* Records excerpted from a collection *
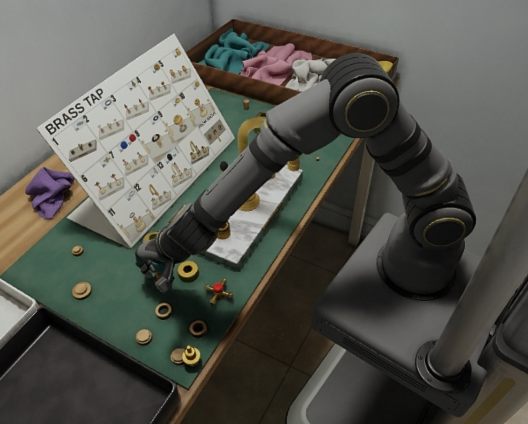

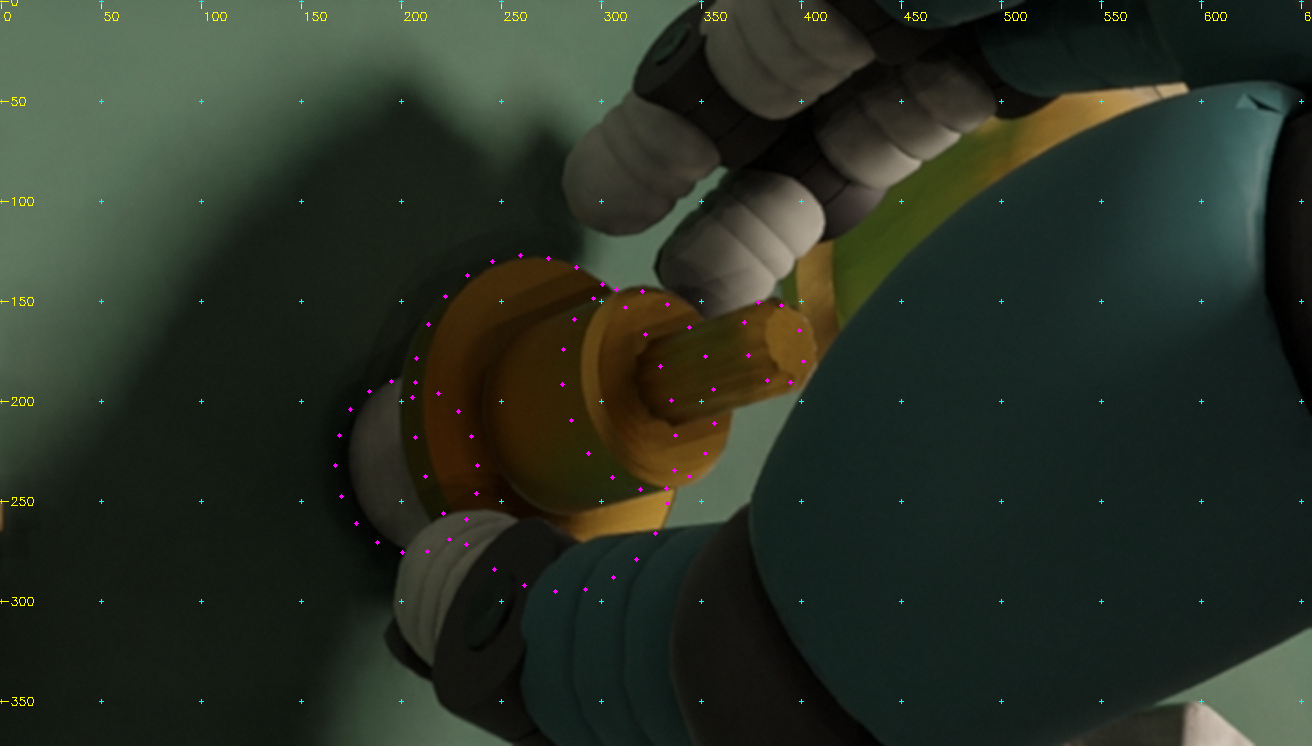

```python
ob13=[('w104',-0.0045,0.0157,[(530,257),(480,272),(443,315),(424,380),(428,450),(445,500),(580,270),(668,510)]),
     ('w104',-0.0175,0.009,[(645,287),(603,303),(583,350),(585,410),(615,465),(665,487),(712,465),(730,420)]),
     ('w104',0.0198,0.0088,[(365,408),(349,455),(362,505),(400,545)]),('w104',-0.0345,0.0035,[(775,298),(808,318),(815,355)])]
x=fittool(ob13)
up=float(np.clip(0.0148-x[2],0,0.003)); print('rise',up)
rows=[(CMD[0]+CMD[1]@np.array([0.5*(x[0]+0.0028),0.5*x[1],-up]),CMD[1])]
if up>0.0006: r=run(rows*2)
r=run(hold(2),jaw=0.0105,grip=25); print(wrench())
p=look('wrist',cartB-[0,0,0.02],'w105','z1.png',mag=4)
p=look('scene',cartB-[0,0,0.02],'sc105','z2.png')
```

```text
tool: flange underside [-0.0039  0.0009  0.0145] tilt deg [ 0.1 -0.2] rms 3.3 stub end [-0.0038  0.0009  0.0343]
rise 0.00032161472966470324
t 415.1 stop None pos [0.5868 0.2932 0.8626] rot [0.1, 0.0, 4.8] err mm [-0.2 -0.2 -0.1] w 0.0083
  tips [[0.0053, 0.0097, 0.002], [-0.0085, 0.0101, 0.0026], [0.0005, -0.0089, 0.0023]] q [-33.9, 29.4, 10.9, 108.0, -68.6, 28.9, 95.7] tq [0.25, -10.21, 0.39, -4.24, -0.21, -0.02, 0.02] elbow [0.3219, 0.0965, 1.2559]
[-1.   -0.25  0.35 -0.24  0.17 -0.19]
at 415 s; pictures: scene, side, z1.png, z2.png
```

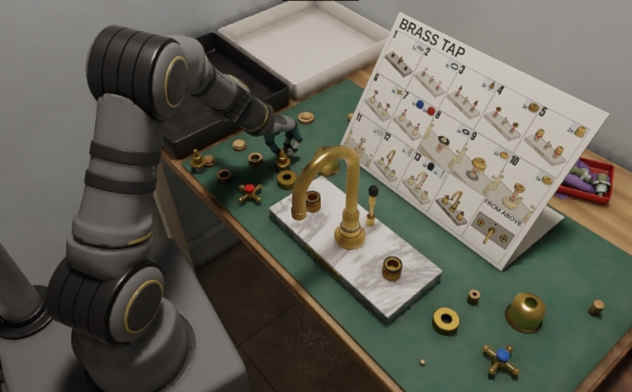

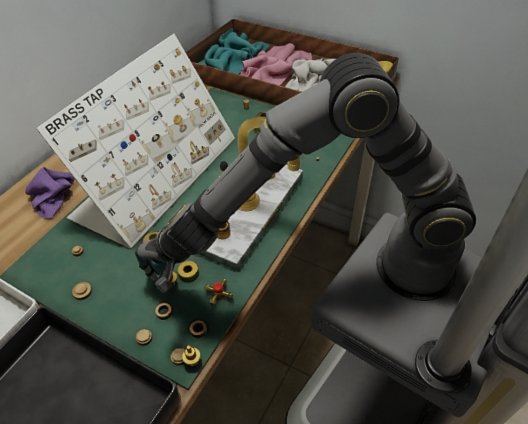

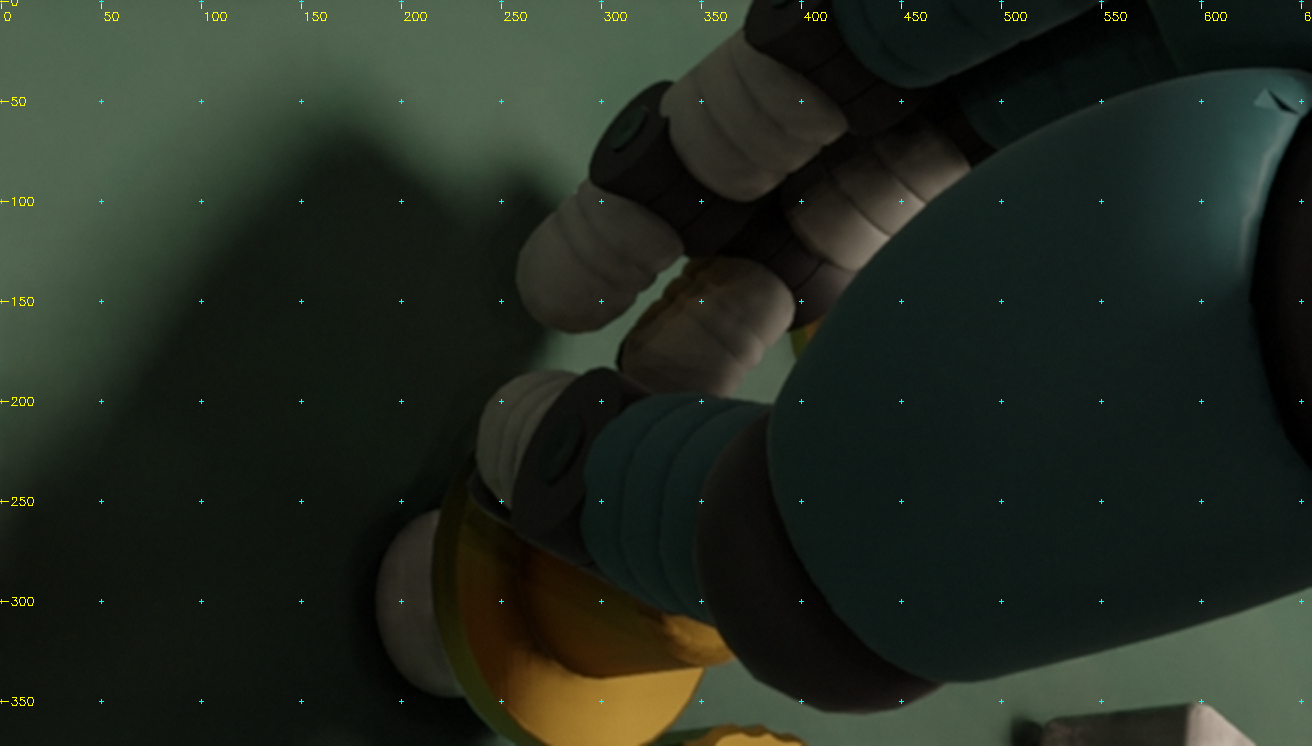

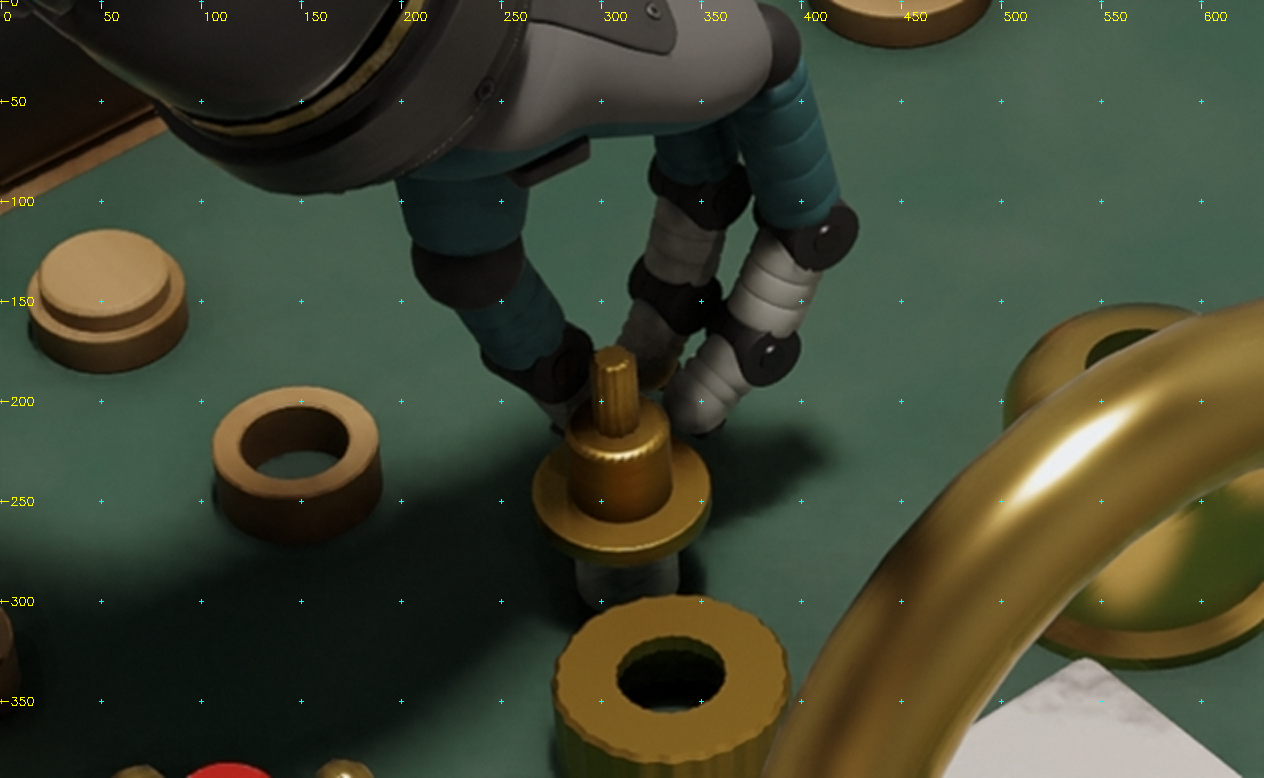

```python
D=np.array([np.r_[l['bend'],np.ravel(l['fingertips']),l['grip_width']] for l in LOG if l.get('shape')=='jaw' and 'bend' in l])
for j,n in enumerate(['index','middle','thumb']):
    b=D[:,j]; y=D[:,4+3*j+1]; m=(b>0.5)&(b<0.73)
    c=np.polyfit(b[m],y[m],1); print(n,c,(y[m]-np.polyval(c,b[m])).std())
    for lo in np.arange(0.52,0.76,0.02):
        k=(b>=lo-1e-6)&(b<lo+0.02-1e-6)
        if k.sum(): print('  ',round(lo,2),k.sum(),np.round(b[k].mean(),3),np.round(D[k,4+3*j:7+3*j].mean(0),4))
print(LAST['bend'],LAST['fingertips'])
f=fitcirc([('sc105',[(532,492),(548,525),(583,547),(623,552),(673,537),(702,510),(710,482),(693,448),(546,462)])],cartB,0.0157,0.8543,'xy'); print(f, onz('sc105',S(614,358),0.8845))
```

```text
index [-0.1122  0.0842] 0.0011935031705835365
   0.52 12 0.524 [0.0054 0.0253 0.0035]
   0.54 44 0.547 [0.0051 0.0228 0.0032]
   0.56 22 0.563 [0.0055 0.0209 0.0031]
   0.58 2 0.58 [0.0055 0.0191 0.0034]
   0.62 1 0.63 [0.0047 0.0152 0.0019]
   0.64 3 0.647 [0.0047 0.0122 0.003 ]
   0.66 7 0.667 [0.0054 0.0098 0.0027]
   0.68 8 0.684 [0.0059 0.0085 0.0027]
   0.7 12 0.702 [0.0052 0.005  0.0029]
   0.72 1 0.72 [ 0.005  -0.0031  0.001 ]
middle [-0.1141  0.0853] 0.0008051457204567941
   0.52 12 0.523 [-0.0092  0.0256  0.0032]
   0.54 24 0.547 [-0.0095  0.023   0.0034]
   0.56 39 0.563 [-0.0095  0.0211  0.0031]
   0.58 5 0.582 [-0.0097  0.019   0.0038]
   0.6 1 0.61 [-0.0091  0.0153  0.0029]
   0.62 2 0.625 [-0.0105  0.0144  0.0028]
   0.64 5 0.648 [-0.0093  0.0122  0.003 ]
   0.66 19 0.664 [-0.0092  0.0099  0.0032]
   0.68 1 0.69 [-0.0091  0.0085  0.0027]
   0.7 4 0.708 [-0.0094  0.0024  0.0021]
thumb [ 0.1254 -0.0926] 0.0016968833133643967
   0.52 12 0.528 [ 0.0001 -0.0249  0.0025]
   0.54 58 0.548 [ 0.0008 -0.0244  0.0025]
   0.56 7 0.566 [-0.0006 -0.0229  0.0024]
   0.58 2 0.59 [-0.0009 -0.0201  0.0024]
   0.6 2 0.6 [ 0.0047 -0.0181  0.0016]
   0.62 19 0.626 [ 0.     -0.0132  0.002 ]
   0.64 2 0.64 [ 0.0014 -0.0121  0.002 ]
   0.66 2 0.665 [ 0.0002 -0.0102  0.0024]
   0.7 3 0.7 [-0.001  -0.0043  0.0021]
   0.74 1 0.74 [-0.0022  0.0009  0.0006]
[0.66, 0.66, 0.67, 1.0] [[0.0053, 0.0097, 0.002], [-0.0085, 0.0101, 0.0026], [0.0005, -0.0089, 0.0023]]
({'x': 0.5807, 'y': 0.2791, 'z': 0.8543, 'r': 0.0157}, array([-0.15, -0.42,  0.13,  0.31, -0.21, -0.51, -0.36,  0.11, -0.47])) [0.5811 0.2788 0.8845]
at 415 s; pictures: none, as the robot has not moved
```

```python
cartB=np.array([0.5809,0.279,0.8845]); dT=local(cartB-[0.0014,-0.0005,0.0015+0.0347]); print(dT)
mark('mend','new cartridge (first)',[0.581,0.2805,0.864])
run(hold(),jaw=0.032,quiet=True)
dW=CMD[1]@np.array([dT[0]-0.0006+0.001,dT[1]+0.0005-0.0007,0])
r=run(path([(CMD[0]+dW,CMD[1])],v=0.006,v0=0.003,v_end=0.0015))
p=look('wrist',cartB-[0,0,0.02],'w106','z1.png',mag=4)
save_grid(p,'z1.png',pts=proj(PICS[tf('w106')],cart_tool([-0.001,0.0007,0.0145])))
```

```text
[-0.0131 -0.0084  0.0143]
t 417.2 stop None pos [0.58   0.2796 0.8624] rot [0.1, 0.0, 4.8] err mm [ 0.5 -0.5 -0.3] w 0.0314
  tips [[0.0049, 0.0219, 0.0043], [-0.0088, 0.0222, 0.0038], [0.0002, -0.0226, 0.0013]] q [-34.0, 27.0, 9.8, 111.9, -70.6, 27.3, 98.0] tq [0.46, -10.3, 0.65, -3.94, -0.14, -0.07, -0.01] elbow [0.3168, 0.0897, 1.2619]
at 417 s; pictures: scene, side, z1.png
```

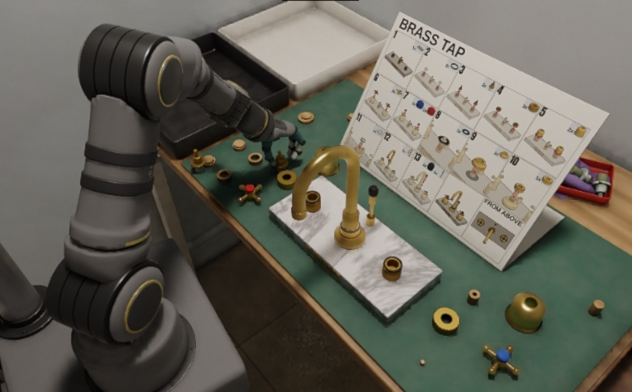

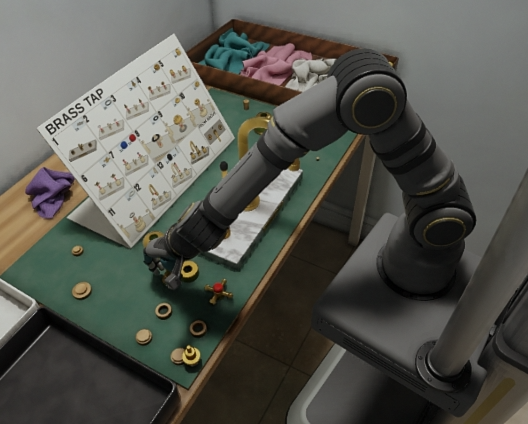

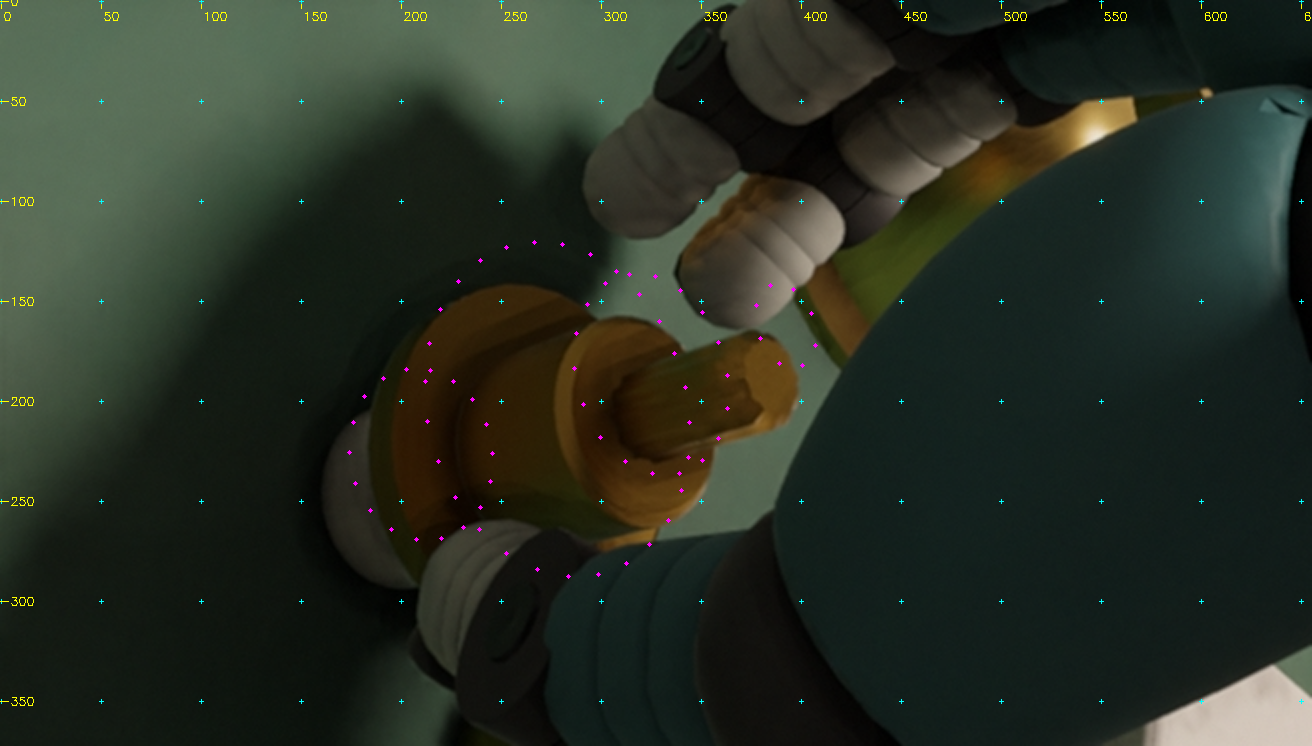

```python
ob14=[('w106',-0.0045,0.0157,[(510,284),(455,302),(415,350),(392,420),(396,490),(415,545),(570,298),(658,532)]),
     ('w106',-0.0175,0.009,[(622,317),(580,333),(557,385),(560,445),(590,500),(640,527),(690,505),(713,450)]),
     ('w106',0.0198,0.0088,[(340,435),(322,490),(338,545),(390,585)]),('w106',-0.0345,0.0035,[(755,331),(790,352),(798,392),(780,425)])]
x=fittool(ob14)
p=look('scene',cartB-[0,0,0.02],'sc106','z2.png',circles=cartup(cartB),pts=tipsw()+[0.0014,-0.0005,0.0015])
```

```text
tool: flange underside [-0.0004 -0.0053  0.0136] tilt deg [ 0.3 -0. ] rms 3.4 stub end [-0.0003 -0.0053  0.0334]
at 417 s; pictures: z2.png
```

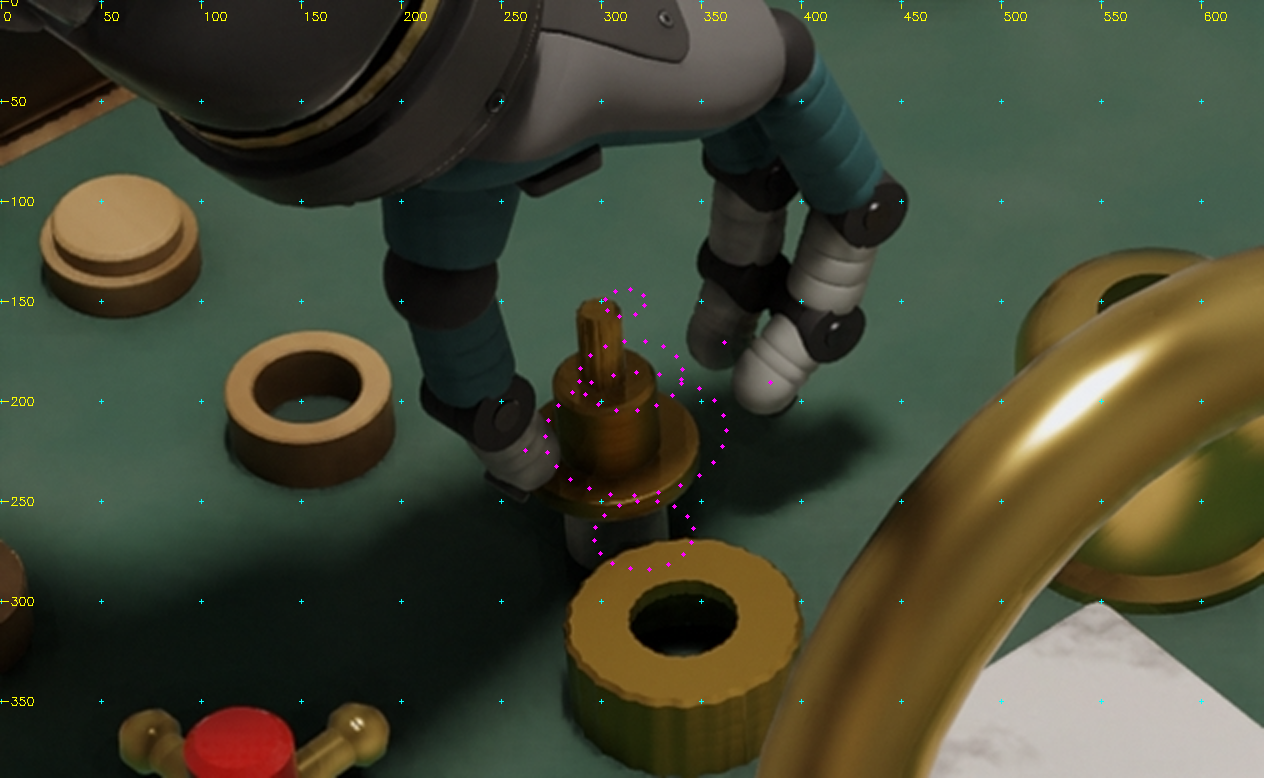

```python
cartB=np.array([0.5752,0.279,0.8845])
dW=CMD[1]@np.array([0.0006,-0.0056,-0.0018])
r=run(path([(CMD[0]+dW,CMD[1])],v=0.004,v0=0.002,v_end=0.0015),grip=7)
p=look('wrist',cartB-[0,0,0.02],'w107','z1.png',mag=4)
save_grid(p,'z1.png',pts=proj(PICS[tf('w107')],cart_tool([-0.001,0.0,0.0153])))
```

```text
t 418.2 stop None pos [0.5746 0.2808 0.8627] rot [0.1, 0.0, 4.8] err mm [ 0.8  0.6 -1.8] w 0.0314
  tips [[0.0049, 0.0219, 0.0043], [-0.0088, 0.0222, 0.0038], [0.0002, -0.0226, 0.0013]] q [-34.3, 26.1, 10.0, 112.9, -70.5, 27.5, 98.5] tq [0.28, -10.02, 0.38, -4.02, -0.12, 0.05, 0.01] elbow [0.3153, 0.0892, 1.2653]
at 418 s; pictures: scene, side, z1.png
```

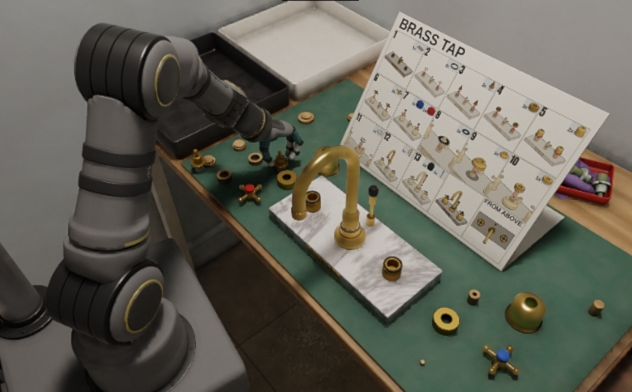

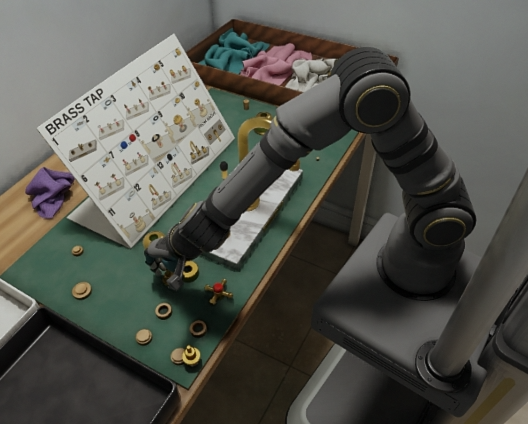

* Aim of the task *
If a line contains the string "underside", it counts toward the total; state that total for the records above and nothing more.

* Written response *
2